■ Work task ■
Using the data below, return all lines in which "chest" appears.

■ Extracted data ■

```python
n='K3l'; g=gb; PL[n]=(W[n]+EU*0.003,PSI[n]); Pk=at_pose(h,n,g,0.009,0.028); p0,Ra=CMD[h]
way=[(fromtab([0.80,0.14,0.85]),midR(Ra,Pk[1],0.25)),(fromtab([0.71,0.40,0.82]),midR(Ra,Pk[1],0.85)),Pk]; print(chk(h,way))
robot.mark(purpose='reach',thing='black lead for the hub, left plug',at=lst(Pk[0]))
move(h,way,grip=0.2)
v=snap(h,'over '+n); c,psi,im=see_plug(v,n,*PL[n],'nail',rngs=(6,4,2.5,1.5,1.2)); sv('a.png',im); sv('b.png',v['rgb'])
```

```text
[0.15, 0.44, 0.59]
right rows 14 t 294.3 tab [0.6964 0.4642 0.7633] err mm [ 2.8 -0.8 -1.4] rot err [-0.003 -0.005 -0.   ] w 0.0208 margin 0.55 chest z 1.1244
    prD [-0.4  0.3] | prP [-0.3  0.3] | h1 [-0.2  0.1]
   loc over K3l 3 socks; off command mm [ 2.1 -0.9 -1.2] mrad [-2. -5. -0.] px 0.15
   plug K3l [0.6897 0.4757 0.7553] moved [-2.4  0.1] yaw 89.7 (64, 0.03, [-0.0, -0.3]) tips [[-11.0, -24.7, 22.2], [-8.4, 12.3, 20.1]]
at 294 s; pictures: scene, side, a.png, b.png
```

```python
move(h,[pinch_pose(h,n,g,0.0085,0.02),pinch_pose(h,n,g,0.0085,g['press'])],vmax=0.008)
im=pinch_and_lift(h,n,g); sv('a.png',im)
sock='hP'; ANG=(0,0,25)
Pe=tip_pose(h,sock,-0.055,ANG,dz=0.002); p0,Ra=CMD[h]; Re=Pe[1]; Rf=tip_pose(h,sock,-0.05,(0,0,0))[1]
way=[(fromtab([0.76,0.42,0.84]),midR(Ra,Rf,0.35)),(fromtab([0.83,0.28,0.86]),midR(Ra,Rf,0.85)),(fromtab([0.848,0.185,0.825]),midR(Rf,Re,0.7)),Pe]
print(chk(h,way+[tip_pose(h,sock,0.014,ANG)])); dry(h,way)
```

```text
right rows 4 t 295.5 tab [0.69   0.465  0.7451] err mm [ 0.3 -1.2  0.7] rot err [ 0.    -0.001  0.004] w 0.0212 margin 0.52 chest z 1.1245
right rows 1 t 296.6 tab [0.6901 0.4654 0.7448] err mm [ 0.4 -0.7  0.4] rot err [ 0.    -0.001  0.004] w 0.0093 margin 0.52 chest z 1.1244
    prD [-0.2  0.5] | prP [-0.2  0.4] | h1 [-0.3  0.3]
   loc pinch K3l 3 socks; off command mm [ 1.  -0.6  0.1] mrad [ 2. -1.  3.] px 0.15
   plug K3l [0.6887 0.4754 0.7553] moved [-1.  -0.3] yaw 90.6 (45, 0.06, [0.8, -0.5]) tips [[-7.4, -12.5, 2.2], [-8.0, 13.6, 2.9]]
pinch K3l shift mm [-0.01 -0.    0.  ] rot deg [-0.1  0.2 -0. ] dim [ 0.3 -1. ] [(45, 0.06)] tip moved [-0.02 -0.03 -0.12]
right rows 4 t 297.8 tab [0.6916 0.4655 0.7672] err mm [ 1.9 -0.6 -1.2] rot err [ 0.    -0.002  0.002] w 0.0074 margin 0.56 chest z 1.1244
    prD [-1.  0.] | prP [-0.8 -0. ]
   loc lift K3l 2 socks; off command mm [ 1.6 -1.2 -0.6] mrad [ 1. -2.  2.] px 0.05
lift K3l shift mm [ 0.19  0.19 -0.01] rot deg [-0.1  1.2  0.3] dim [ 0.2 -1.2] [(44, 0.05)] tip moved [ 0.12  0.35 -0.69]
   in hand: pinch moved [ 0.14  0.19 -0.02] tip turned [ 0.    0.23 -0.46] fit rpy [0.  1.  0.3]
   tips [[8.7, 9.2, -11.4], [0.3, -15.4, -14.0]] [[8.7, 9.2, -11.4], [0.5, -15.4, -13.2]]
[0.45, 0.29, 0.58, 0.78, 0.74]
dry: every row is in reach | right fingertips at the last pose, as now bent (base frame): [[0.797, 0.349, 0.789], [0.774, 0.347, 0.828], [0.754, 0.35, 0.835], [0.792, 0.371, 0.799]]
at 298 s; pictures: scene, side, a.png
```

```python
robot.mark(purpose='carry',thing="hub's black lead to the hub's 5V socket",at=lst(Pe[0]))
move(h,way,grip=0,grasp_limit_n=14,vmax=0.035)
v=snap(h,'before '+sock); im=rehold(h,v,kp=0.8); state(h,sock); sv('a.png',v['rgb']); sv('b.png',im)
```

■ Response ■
right rows 14 t 294.3 tab [0.6964 0.4642 0.7633] err mm [ 2.8 -0.8 -1.4] rot err [-0.003 -0.005 -0.   ] w 0.0208 margin 0.55 chest z 1.1244
right rows 4 t 295.5 tab [0.69   0.465  0.7451] err mm [ 0.3 -1.2  0.7] rot err [ 0.    -0.001  0.004] w 0.0212 margin 0.52 chest z 1.1245
right rows 1 t 296.6 tab [0.6901 0.4654 0.7448] err mm [ 0.4 -0.7  0.4] rot err [ 0.    -0.001  0.004] w 0.0093 margin 0.52 chest z 1.1244
right rows 4 t 297.8 tab [0.6916 0.4655 0.7672] err mm [ 1.9 -0.6 -1.2] rot err [ 0.    -0.002  0.002] w 0.0074 margin 0.56 chest z 1.1244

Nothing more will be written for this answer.